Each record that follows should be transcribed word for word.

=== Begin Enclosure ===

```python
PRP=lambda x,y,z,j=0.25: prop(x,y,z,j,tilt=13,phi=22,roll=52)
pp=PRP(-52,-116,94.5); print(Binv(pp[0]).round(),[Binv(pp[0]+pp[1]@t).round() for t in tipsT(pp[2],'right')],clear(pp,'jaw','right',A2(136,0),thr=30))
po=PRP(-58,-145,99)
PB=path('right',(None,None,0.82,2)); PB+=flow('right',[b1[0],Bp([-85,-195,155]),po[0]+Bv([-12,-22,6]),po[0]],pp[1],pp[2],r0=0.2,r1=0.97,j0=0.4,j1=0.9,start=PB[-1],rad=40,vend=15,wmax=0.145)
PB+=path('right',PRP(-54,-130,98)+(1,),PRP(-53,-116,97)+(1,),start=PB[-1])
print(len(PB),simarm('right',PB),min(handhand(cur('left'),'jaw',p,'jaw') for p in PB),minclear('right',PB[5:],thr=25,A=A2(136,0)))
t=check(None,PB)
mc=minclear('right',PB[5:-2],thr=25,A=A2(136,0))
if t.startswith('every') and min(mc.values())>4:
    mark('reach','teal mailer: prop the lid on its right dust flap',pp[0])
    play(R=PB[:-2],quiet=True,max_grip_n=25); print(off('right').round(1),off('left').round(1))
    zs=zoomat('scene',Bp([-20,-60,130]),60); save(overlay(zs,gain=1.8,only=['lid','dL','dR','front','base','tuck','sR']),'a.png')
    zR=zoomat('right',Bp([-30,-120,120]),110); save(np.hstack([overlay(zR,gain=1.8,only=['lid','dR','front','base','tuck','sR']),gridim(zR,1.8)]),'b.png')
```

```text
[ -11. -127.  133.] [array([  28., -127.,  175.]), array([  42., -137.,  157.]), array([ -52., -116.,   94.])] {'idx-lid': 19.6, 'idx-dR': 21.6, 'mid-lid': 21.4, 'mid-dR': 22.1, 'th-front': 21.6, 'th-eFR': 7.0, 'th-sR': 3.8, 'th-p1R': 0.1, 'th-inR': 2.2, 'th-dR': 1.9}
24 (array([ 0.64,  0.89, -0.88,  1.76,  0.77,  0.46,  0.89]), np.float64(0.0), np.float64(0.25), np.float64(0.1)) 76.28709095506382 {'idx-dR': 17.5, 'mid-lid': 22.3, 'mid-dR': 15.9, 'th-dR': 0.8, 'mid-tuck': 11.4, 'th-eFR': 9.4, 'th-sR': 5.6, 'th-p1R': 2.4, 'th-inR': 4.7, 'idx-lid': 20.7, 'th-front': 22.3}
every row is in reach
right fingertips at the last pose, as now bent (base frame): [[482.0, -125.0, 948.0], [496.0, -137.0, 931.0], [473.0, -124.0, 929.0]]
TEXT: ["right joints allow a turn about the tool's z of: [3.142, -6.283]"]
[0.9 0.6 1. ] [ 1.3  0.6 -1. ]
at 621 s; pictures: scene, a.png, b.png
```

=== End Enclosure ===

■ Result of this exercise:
```python
PRP=lambda x,y,z,j=0.25: prop(x,y,z,j,tilt=13,phi=22,roll=52)
pp=PRP(-52,-116,94.5); print(Binv(pp[0]).round(),[Binv(pp[0]+pp[1]@t).round() for t in tipsT(pp[2],'right')],clear(pp,'jaw','right',A2(136,0),thr=30))
po=PRP(-58,-145,99)
PB=path('right',(None,None,0.82,2)); PB+=flow('right',[b1[0],Bp([-85,-195,155]),po[0]+Bv([-12,-22,6]),po[0]],pp[1],pp[2],r0=0.2,r1=0.97,j0=0.4,j1=0.9,start=PB[-1],rad=40,vend=15,wmax=0.145)
PB+=path('right',PRP(-54,-130,98)+(1,),PRP(-53,-116,97)+(1,),start=PB[-1])
print(len(PB),simarm('right',PB),min(handhand(cur('left'),'jaw',p,'jaw') for p in PB),minclear('right',PB[5:],thr=25,A=A2(136,0)))
t=check(None,PB)
mc=minclear('right',PB[5:-2],thr=25,A=A2(136,0))
if t.startswith('every') and min(mc.values())>4:
    mark('reach','teal mailer: prop the lid on its right dust flap',pp[0])
    play(R=PB[:-2],quiet=True,max_grip_n=25); print(off('right').round(1),off('left').round(1))
    zs=zoomat('scene',Bp([-20,-60,130]),60); save(overlay(zs,gain=1.8,only=['lid','dL','dR','front','base','tuck','sR']),'a.png')
    zR=zoomat('right',Bp([-30,-120,120]),110); save(np.hstack([overlay(zR,gain=1.8,only=['lid','dR','front','base','tuck','sR']),gridim(zR,1.8)]),'b.png')
```

```text
[ -11. -127.  133.] [array([  28., -127.,  175.]), array([  42., -137.,  157.]), array([ -52., -116.,   94.])] {'idx-lid': 19.6, 'idx-dR': 21.6, 'mid-lid': 21.4, 'mid-dR': 22.1, 'th-front': 21.6, 'th-eFR': 7.0, 'th-sR': 3.8, 'th-p1R': 0.1, 'th-inR': 2.2, 'th-dR': 1.9}
24 (array([ 0.64,  0.89, -0.88,  1.76,  0.77,  0.46,  0.89]), np.float64(0.0), np.float64(0.25), np.float64(0.1)) 76.28709095506382 {'idx-dR': 17.5, 'mid-lid': 22.3, 'mid-dR': 15.9, 'th-dR': 0.8, 'mid-tuck': 11.4, 'th-eFR': 9.4, 'th-sR': 5.6, 'th-p1R': 2.4, 'th-inR': 4.7, 'idx-lid': 20.7, 'th-front': 22.3}
every row is in reach
right fingertips at the last pose, as now bent (base frame): [[482.0, -125.0, 948.0], [496.0, -137.0, 931.0], [473.0, -124.0, 929.0]]
TEXT: ["right joints allow a turn about the tool's z of: [3.142, -6.283]"]
[0.9 0.6 1. ] [ 1.3  0.6 -1. ]
at 621 s; pictures: scene, a.png, b.png
```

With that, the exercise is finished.